To solve the problem of two charged particles moving in a magnetic field, we need to analyze their motion separately, taking into account their charges, masses, and the angle at which they are projected. Let's break this down step by step.
Understanding the Motion of Charged Particles in a Magnetic Field
When a charged particle moves through a magnetic field, it experiences a magnetic force that acts perpendicular to both the velocity of the particle and the magnetic field.
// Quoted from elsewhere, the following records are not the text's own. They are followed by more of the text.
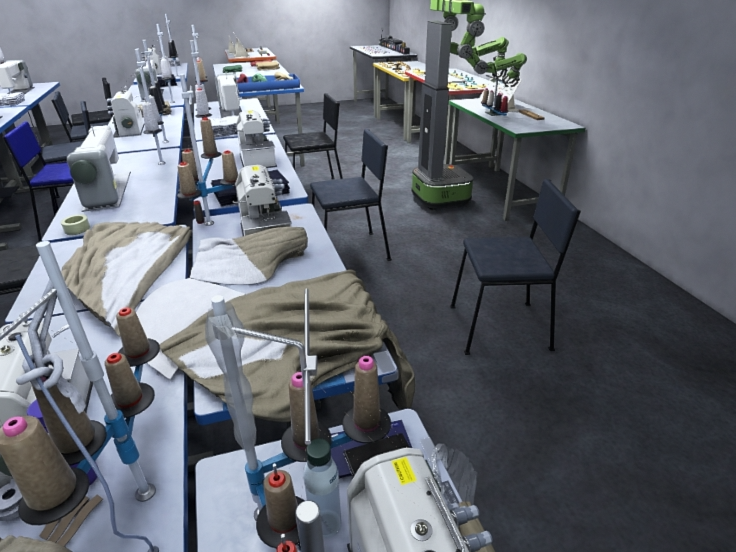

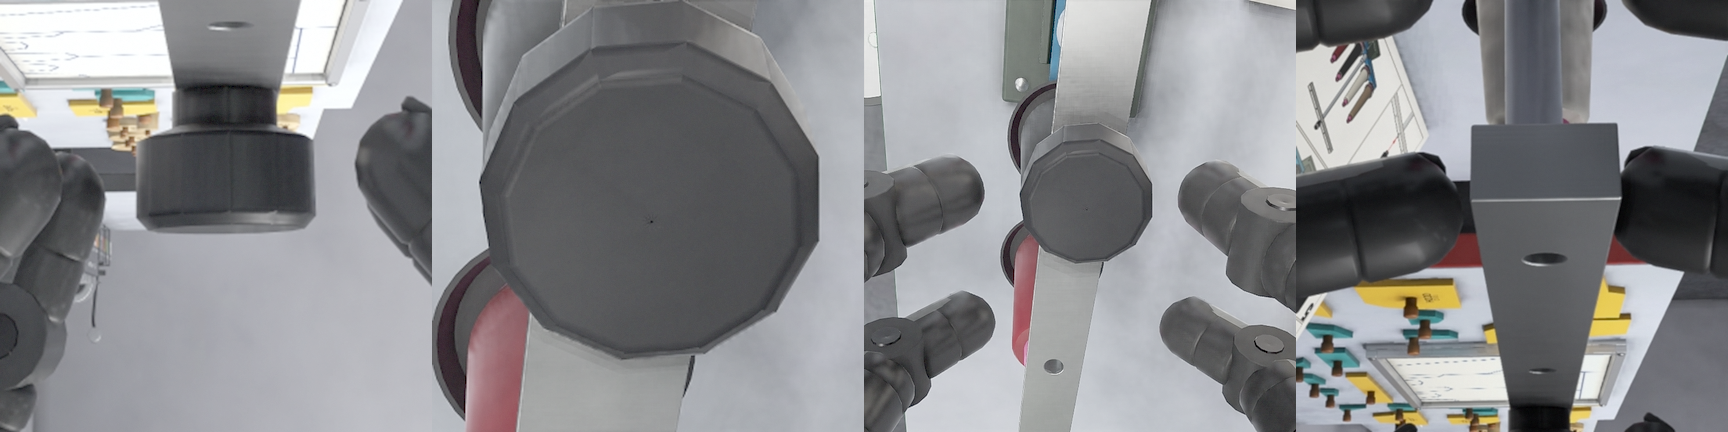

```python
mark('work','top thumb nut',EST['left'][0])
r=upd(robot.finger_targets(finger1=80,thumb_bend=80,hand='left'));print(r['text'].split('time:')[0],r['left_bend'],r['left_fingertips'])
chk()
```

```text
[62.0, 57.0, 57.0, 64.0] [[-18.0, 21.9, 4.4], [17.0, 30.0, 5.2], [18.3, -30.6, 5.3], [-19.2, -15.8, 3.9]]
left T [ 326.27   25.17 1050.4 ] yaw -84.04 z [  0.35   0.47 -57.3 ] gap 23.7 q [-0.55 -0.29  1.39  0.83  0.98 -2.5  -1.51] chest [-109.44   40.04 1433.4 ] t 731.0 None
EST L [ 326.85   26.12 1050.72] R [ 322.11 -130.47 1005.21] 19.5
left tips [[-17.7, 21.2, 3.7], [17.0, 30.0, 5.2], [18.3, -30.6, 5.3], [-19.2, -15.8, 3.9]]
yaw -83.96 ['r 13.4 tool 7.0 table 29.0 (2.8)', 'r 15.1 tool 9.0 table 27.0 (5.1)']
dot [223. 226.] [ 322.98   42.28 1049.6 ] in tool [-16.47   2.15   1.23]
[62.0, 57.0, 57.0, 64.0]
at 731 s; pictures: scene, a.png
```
This force is given by the Lorentz force equation:
F = q(v × B)
where F is the magnetic force, q is the charge of the particle, v is its velocity, and B is the magnetic field.
Analyzing Each Particle's Motion
We have two particles:
- Particle 1: Charge = +Q, Mass = M
- Particle 2: Charge = -Q, Mass = 2M
Both particles are projected with the same initial velocity v at an angle α to the magnetic field B.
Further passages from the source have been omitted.